Ether Drops Below $2,000, Investors Eye $1,900 Support
Ethereum’s native token, Ether (ETH), has been trading below the $2,000 mark, a level that many traders consider psychologically significant. On March 10, the price of Ether slipped below this range and has since been trading at its lowest value since October 2023. This downward trend has raised concerns among investors about the potential for further losses and the possibility of a market correction.

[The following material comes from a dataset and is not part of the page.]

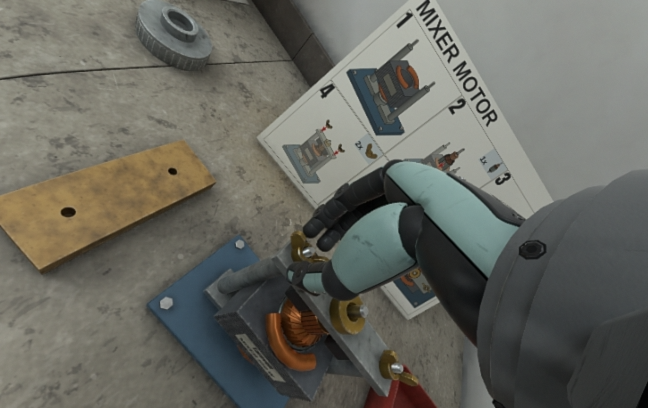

One of the key questions on investors' minds is whether Ether can recover some of its recent losses or if traders will capitulate if the price falls below $1,900. According to data from a data analytics platform, Ethereum holders have accumulated 3.56 million ETH between $1,900 and $1,843, with an average price of $1,871. This accumulation is valued at approximately $6.65 billion, indicating a strong support level between $1,900 and $1,843. This range could potentially act as a bullish reversal zone, providing a floor for the price of Ether.

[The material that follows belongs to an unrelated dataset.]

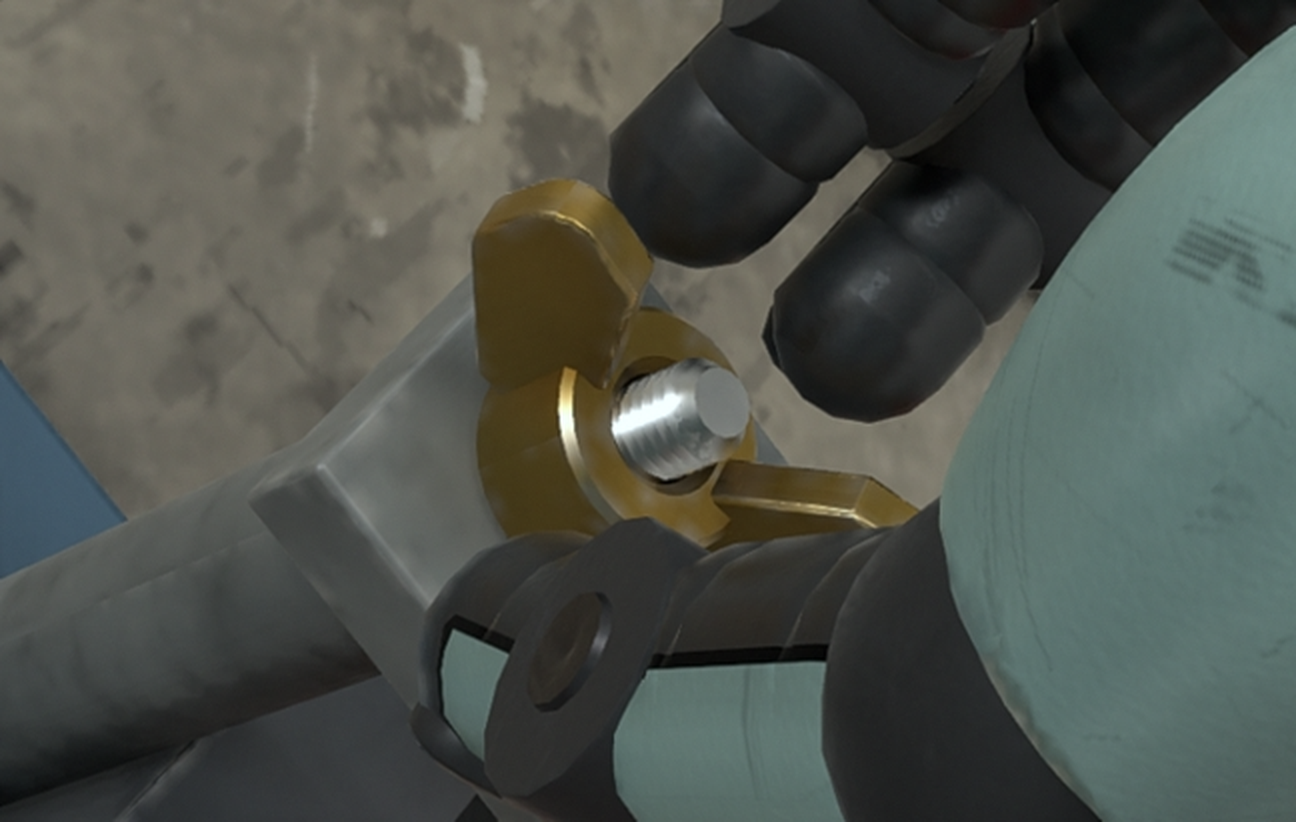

However, if Ether drops below $1,843, there is a risk of rising capitulation fears. Capitulation occurs when investors panic and sell their positions at a loss during a sharp market correction. If Ether consolidates below $1,843 for an extended period, the likelihood of a deeper correction increases significantly. Below this level, the size and volume of ETH accumulation are significantly lower, underscoring the importance of the $1,900 to $1,843 support range.
Additionally, the percentage of Ethereum addresses in profit has dropped to its lowest level since the start of the decade, at just under 46%. Historically, a low percentage of profitable addresses has indicated a price bottom for Ethereum. Given the high accumulation of ETH and the fewer profitable addresses, these factors may act as bullish signals, suggesting that the likelihood of Ethereum consolidating below $1,843 in the long term is decreasing.
Hitesh Malviya, the founder of DYOR crypto, noted that it is not a “great time to be bearish on ETH.” He highlighted the recent rise of real-world assets (RWAs) in the industry, with a significant increase in growth over the past 30 days and an 850% yearly increase. Ethereum and ZKsync have captured more than 80% of the total market share in this sector, indicating strong demand and potential for future growth.
The current market sentiment for Ether, as indicated by the long/short ratio, suggests a neutral market. This ratio evaluates the proportion of futures traders betting for price increases (long) versus decreases (shorts). According to a crypto data analysis website, the largest investors are more inclined toward taking long positions, while smaller investors are in the process of deleveraging. Deleveraging means unwinding risky, borrowed positions, which lowers market volatility and interest in leveraged trading.
With the current long/short ratio at 1.3, the market is experiencing low volatility and low interest in leverage, which may leave many traders exhausted and impatient. This cautious sentiment suggests that while there is potential for a recovery, the market is currently in a state of uncertainty and consolidation.